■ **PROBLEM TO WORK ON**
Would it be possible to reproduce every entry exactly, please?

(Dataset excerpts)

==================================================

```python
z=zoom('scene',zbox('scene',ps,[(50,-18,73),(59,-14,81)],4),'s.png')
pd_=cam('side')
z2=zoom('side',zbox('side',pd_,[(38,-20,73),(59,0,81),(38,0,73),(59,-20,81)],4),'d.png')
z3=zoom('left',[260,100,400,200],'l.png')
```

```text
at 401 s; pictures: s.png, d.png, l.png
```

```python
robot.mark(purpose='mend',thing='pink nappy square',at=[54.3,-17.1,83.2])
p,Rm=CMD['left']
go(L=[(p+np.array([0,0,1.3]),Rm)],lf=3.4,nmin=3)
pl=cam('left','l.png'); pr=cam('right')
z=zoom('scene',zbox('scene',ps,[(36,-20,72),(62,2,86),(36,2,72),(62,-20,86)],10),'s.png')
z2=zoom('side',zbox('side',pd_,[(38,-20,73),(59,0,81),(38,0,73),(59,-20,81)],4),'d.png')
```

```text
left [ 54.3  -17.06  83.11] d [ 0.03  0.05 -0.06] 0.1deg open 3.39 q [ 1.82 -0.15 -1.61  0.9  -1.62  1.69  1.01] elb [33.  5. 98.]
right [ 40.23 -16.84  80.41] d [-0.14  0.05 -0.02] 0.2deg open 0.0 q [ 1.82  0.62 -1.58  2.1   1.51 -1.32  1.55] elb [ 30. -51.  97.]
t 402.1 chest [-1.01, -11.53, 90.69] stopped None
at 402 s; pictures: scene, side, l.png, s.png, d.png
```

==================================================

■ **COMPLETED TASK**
```python
z=zoom('scene',zbox('scene',ps,[(50,-18,73),(59,-14,81)],4),'s.png')
pd_=cam('side')
z2=zoom('side',zbox('side',pd_,[(38,-20,73),(59,0,81),(38,0,73),(59,-20,81)],4),'d.png')
z3=zoom('left',[260,100,400,200],'l.png')
```

```text
at 401 s; pictures: s.png, d.png, l.png
```

```python
robot.mark(purpose='mend',thing='pink nappy square',at=[54.3,-17.1,83.2])
p,Rm=CMD['left']
go(L=[(p+np.array([0,0,1.3]),Rm)],lf=3.4,nmin=3)
pl=cam('left','l.png'); pr=cam('right')
z=zoom('scene',zbox('scene',ps,[(36,-20,72),(62,2,86),(36,2,72),(62,-20,86)],10),'s.png')
z2=zoom('side',zbox('side',pd_,[(38,-20,73),(59,0,81),(38,0,73),(59,-20,81)],4),'d.png')
```

```text
left [ 54.3  -17.06  83.11] d [ 0.03  0.05 -0.06] 0.1deg open 3.39 q [ 1.82 -0.15 -1.61  0.9  -1.62  1.69  1.01] elb [33.  5. 98.]
right [ 40.23 -16.84  80.41] d [-0.14  0.05 -0.02] 0.2deg open 0.0 q [ 1.82  0.62 -1.58  2.1   1.51 -1.32  1.55] elb [ 30. -51.  97.]
t 402.1 chest [-1.01, -11.53, 90.69] stopped None
at 402 s; pictures: scene, side, l.png, s.png, d.png
```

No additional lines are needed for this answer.